Rum mallarının satışıyla ilgili İtalya’da tutuklanan Kıbrıslı Türk Avukat Akan Kürşat, bugün Güney’e iade ediliyor.
Meselenin birçok boyutu var.
En sonunda söyleyeceğimizi en başında söyleyelim.
Bu karar hukuki değil, tamamen siyasi bir karardır.
Kıbrıs’ta iki toplum arasındaki ilişkileri zehirleyecek, son derece tehlikeli noktalar içermektedir.
Ada TV’ye konuk olan CTP Milletvekili Salahi Şahiner, bu davanın Akan Kürşat meselesi olmaktan ziyade Kıbrıs Türküne bir komplo, kumpas olduğunu dile getirdi.
Şahiner haksız değil.
Zira 74 önceki Rumların mallarının satışıyla ilgili sorunun çözüleceği yer aslında belli.
Ya Avrupa İnsan Hakları Mahkemesi tarafından da kabul edilen Taşınmaz Mal Komisyonu aracılığıyla bu mesele çözülecek.
Ya da Kıbrıs müzakerelerinde olası bir çözümle neticeye kavuşacak.
Öyle ya da böyle meselenin çözüm yolu belliyken tamamen KKTC yasalarına uygun olarak hareket eden bir avukat ya da herhangi bir vatandaş nasıl olur da böyle bir suçlamaya maruz kalabilir.
Şahiner’in anlattıklarına göre şu an tehlikede olan sadece Rum mallarının üzerinde tasarrufta bulunan Kıbrıslı Türkler değil.
Kuzey Kıbrıs Türk Cumhuriyeti’nde 74’ten önce Rum malı olan bir taşınmazı alan TC vatandaşları da tehlikede.
Çünkü şu an herhangi bir vatandaş 74’ten önce Rum malı olan bir yeri alıp kiraya verdiyse buradan bir gelir elde ediyorsa Rum yönetimi bunu suçlu addediyor.
Kara para soruşturmasıyla işlem yapıyor.
Yarın öbür gün 74’ten önce Rum malı olan bir yerden bir TC vatandaşı gelip bir daire aldıysa, bundan bir kira geliri elde ediyorsa bu da bir şekilde Rum yönetiminin kayıtlarına girdiyse, o TC vatandaşı bir AB ülkesine girerken tutuklanabilir.
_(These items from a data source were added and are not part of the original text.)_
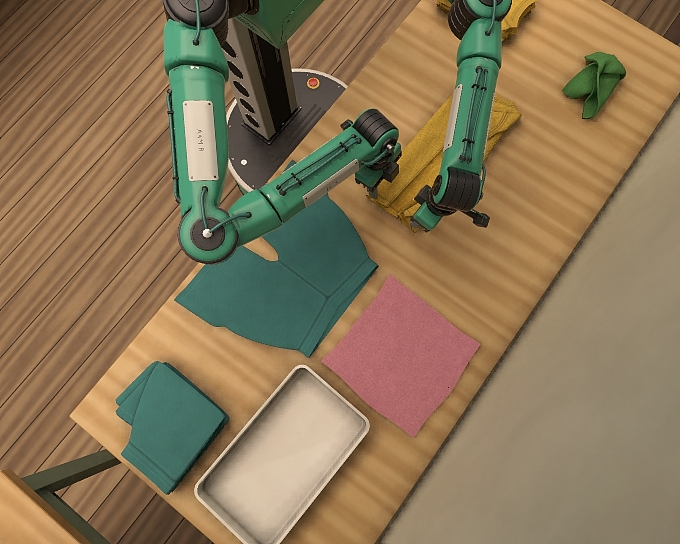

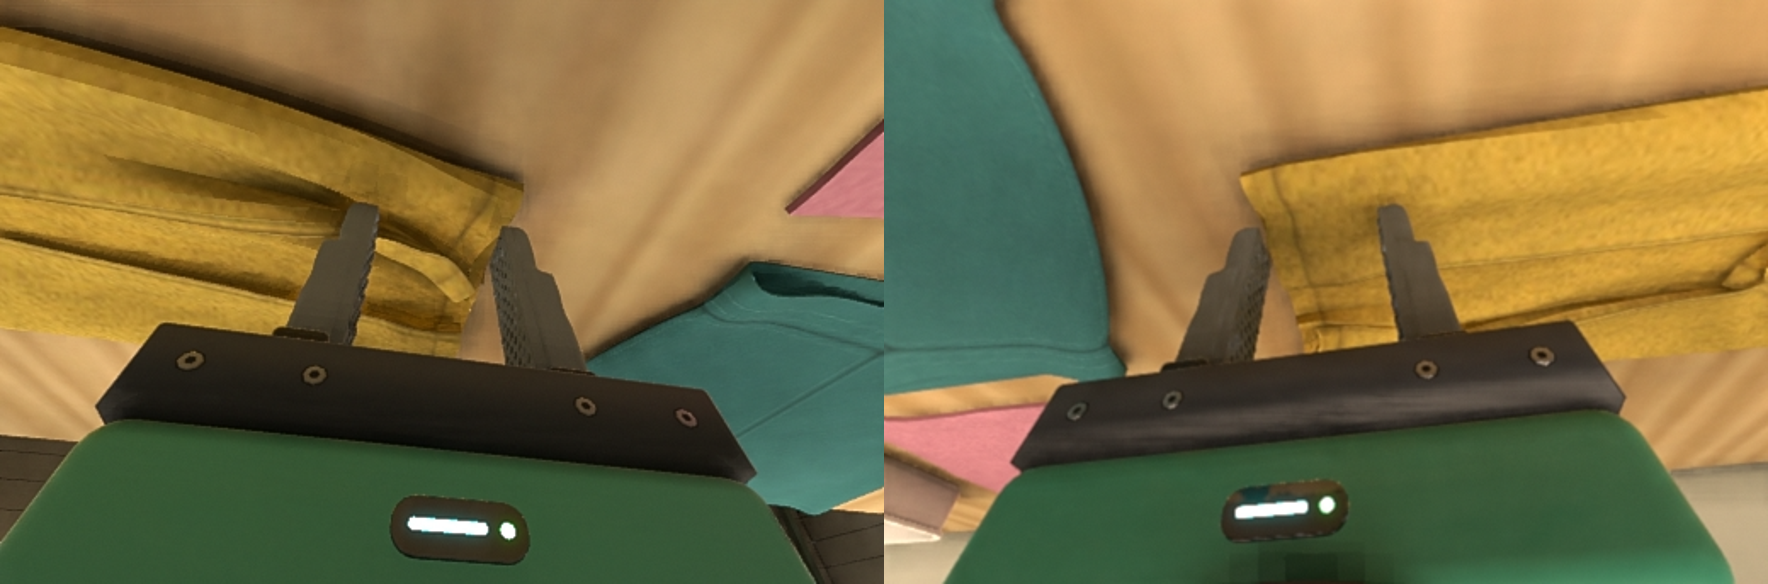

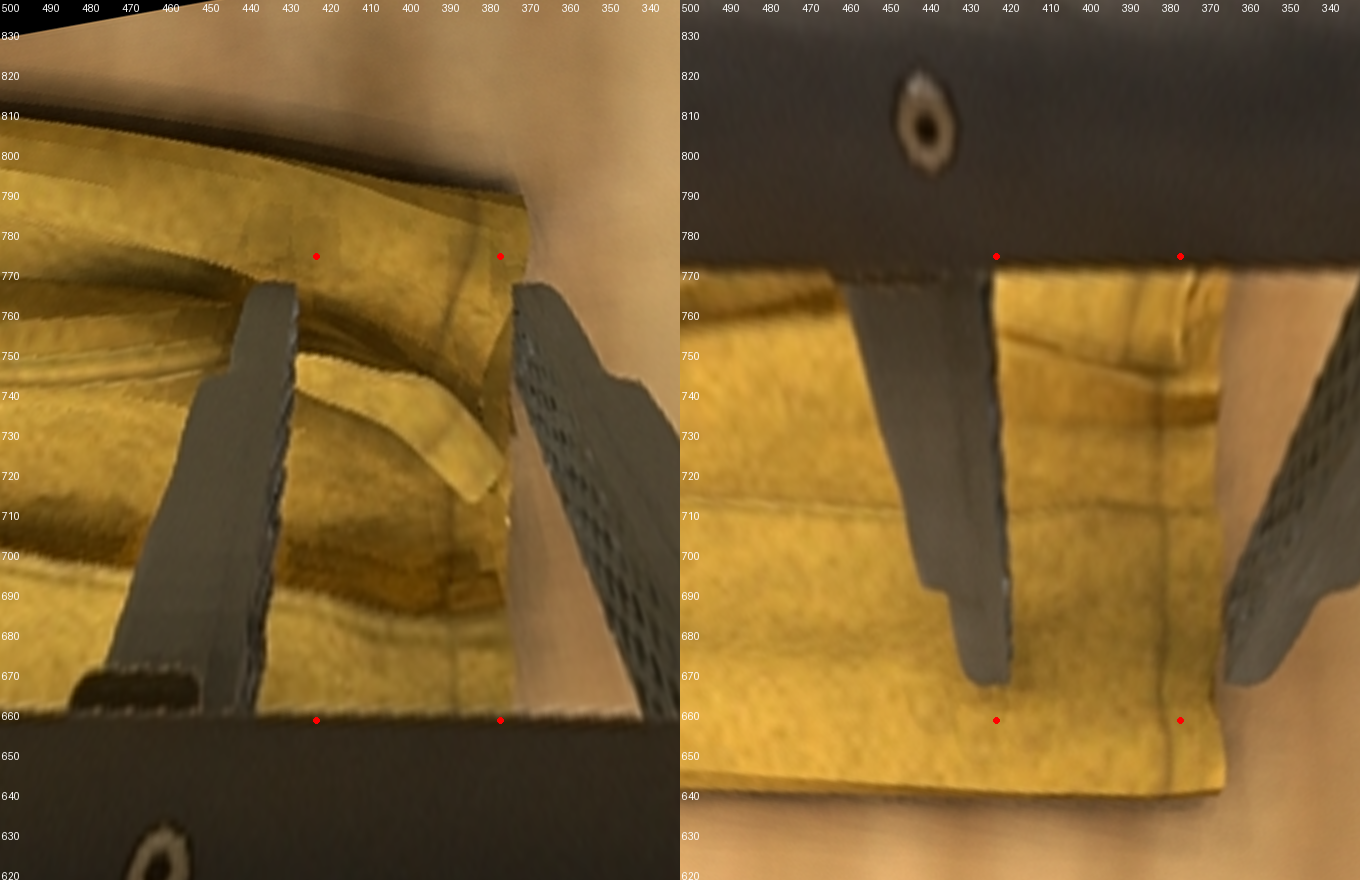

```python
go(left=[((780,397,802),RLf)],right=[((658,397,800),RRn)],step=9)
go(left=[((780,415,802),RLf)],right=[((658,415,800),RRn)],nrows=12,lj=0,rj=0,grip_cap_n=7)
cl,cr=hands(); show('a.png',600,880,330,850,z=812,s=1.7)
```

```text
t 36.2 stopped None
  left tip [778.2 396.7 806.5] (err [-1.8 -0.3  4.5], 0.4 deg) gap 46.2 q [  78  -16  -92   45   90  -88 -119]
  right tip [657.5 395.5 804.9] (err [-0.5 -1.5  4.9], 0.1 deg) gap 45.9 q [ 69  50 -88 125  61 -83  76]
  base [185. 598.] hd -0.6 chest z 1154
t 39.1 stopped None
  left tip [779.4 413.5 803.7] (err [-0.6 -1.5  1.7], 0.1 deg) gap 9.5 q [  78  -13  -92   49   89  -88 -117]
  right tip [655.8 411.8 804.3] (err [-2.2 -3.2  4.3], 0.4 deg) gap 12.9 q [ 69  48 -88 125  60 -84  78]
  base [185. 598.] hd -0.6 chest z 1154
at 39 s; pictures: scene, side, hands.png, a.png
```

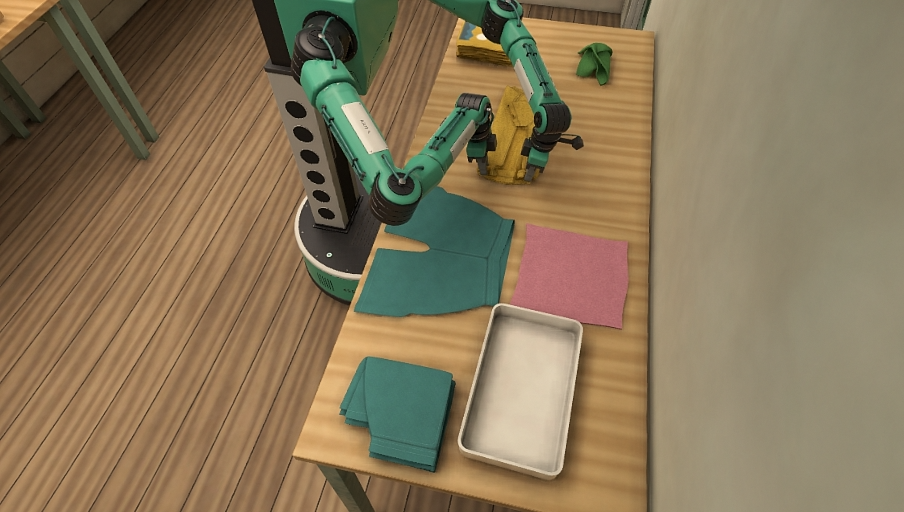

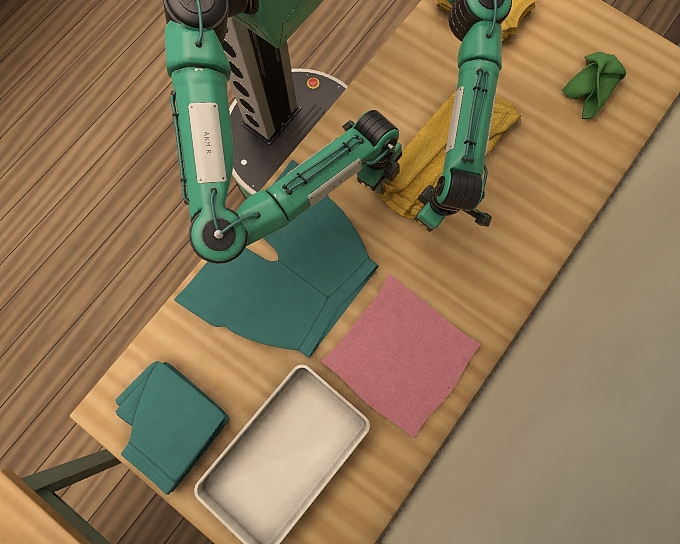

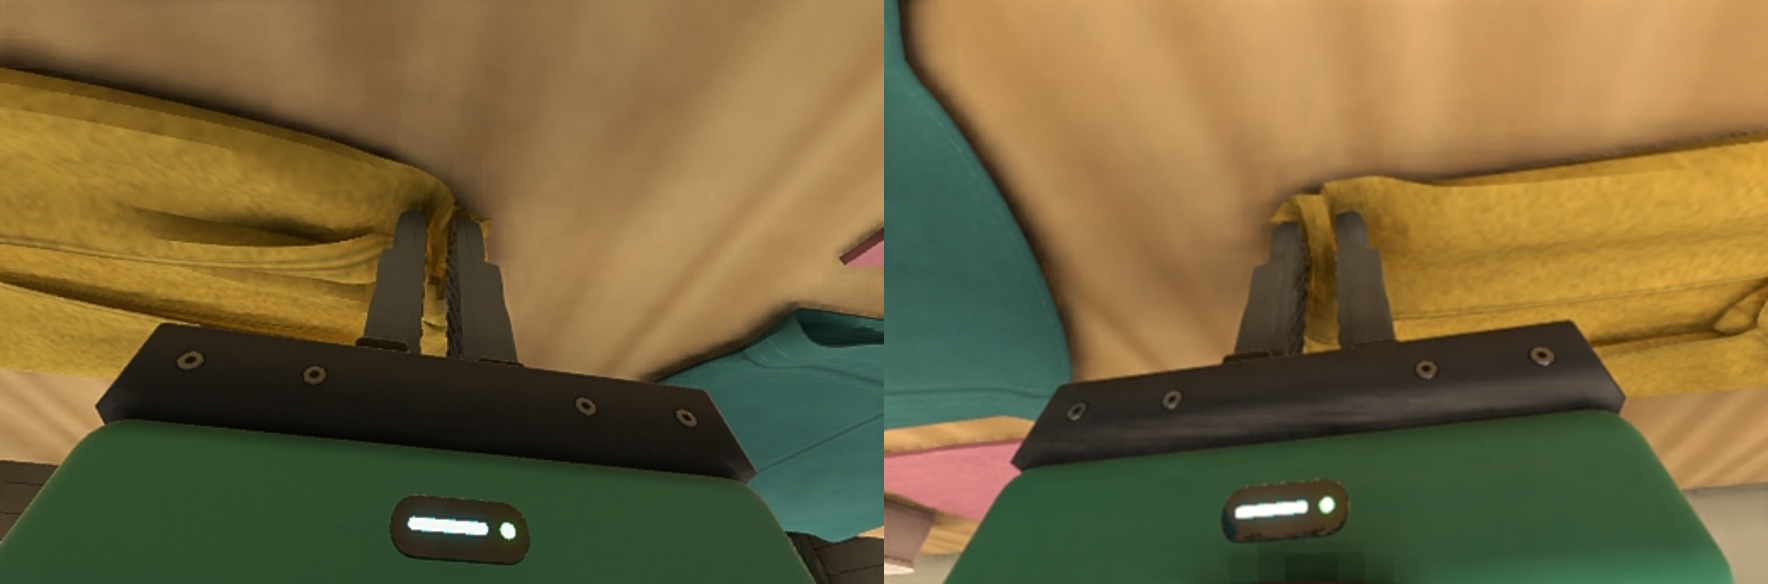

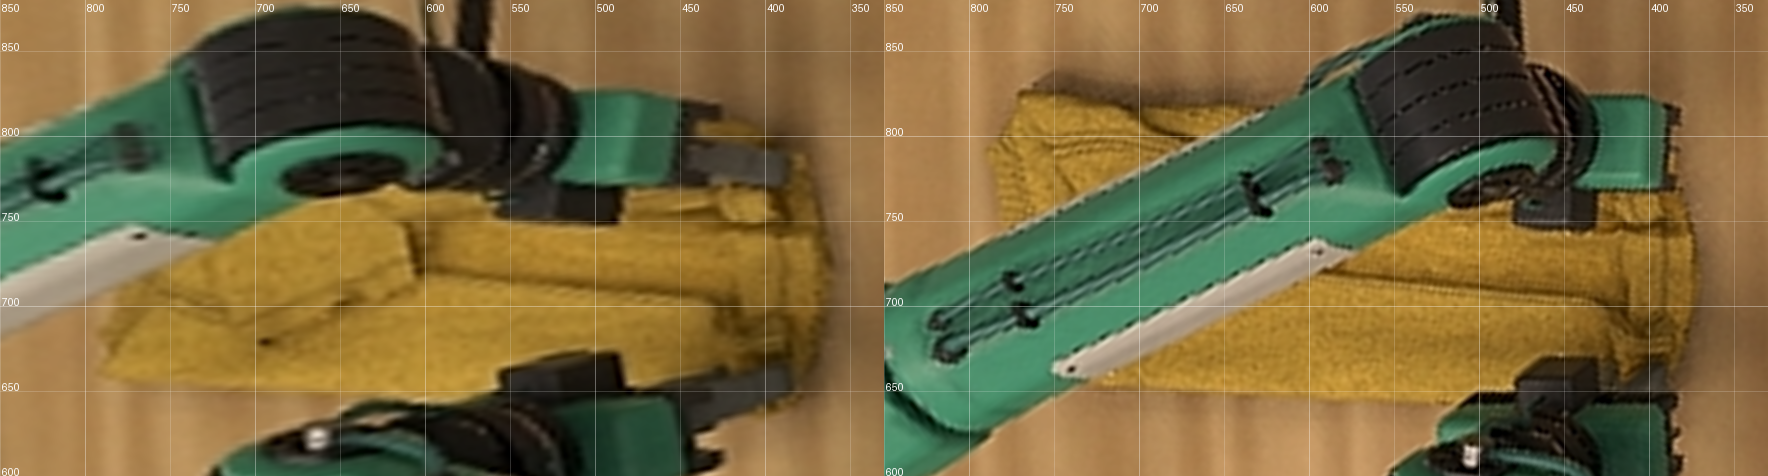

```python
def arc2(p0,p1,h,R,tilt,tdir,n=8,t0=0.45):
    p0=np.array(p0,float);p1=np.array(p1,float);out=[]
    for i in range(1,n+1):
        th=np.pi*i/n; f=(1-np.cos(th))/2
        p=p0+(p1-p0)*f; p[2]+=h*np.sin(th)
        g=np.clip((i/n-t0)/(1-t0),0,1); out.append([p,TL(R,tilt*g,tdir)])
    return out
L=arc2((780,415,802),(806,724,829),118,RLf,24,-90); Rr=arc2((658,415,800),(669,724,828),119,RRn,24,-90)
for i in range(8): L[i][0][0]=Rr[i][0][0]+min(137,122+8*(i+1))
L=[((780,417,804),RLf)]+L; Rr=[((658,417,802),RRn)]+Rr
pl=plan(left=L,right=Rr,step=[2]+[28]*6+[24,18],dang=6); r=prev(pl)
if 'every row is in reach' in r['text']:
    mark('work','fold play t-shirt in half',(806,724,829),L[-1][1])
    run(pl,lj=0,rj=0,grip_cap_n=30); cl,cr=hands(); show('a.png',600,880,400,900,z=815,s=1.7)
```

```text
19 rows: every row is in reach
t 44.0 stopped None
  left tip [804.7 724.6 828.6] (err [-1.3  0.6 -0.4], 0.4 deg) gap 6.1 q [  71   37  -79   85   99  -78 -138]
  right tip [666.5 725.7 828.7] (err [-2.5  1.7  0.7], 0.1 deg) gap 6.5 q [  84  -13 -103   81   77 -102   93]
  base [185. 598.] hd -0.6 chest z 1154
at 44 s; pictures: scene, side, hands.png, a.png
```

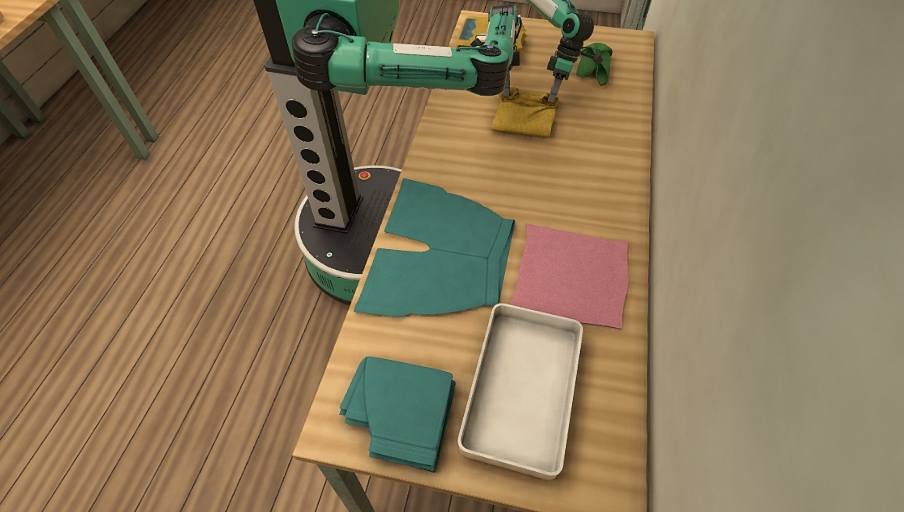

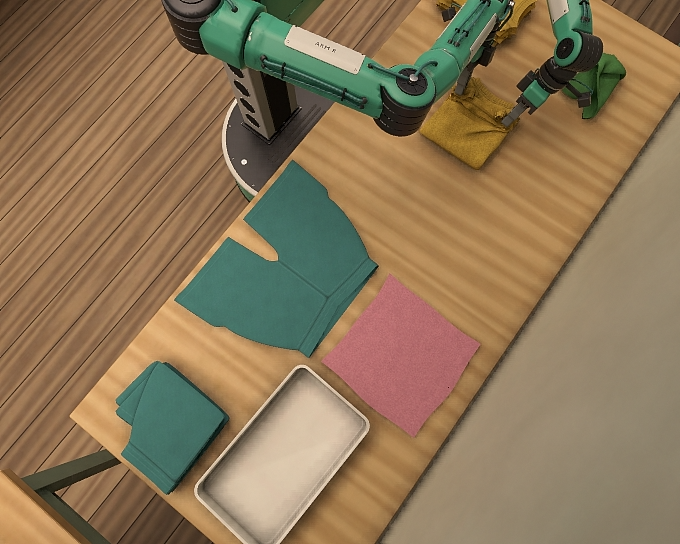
Güney’e iade edilebilir
Rumların oynadığı bu tehlikeli oyun sadece Kıbrıs sorununda değil, tüm Doğu Akdeniz ve hatta Ege’de yumuşayan havayı zehirleyebilir.
O yüzden başta Avrupa Birliği olmak üzere Yunanistan ve Batı, Rum Yönetimi’nin sırtını sıvazlayıp cesaretlendirmekten vazgeçmelidir.
Aksi halde bu kriz kimsenin hayrına sonuçlanmaz. Buradan uyaralım. Bizden söylemesi.